In other towns of the same size, officers wrote between $13,000 and $93,000 in tickets, but nowhere else came even close to the revenue Ridgetop generates through ticket fines.

Chief Morris said he’s being pushed to have his officers write even more tickets by the mayor and the vice mayor of the town.

But ticket quotas are illegal in Tennessee, and elected officials cannot force police departments to write a specific number of tickets, according to WZTV.

It’s also against the law to threaten a law enforcement officer’s job, raises, or staffing – such behavior can be charged as felony official misconduct.

Frustrated with what the chief knew were clearly illegal orders from the town’s hierarchy, he set out to expose what was happening, WZTV reported.

He asked Ridgetop Police Detective Shawn Taylor to help him gather evidence about the misconduct, and the experienced drug investigator agreed to assist, regardless of the fact that helping the chief could ultimately get him fired.

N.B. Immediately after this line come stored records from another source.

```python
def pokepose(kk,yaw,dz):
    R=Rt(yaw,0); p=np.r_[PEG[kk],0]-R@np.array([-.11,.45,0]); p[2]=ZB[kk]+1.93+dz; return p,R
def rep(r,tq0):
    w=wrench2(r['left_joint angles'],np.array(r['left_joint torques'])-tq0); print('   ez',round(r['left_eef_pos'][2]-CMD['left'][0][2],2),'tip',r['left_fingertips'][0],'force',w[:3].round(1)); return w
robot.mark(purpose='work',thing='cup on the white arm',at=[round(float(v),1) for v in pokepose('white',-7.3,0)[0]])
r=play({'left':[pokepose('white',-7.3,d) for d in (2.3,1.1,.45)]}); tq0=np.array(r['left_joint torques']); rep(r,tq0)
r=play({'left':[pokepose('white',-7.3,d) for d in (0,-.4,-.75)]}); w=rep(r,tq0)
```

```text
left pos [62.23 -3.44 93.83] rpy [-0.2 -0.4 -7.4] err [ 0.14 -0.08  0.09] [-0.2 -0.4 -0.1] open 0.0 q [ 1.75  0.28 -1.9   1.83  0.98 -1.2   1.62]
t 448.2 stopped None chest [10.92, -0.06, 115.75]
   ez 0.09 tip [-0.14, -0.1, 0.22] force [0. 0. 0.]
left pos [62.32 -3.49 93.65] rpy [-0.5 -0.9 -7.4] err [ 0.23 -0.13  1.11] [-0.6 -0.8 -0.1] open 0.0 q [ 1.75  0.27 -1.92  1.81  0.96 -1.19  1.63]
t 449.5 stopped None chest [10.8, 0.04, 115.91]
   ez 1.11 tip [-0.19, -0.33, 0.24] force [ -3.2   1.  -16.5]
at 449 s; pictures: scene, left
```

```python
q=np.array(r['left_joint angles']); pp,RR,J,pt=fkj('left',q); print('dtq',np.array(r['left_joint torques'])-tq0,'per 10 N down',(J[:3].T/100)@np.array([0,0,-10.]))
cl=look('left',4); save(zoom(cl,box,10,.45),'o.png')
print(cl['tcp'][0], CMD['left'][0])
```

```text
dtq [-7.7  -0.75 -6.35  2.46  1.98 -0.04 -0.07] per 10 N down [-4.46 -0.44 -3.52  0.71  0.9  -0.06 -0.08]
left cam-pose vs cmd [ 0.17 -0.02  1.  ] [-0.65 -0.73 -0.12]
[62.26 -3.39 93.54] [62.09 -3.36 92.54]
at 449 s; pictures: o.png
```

“It is our job to call that out and to hold whoever it is accountable. We are the last line of defense. If we are not going to stand up, who is? Who is going to protect the citizens?” Det. Taylor asked.

The detective said he takes the whole situation personally because he doesn’t get credit when he solves real crimes, but he gets criticized if he doesn’t write as many tickets as they want, WZTV reported.

“Law enforcement is not about tickets, it’s about trying to cut down on crime, it’s not about generating revenue. All you hear on that tape is revenue, revenue, revenue. You don’t hear anything about public safety,” Det. Taylor said.

So the detective secretly recorded meetings between Ridgetop Mayor Tony Reasoner, Vice-Mayor McCaw Johnson, and Chief Morris.

During the meeting, Johnson told the police chief that he would give raises and hire a seventh officer for an average of 210 tickets per month per officer.

“I will make a proposal right now. I will give the two bottom guys a raise for the 12-month period and hire back the seventh officer if you write an average of 210 tickets a month. I will do that, but I better see 210 tickets a month,” Johnson said on the recording.

But when WZTV showed up at the city council meeting and asked Reasoner and Johnson about the recording, they denied having set quotas.

“I don’t talk tickets. I talk revenue stream,” Johnson said.

When asked if he knew that quotas were illegal in Tennessee, the mayor said he was aware of the law.

WZTV reported that they had turned the findings of their investigation over to the district attorney.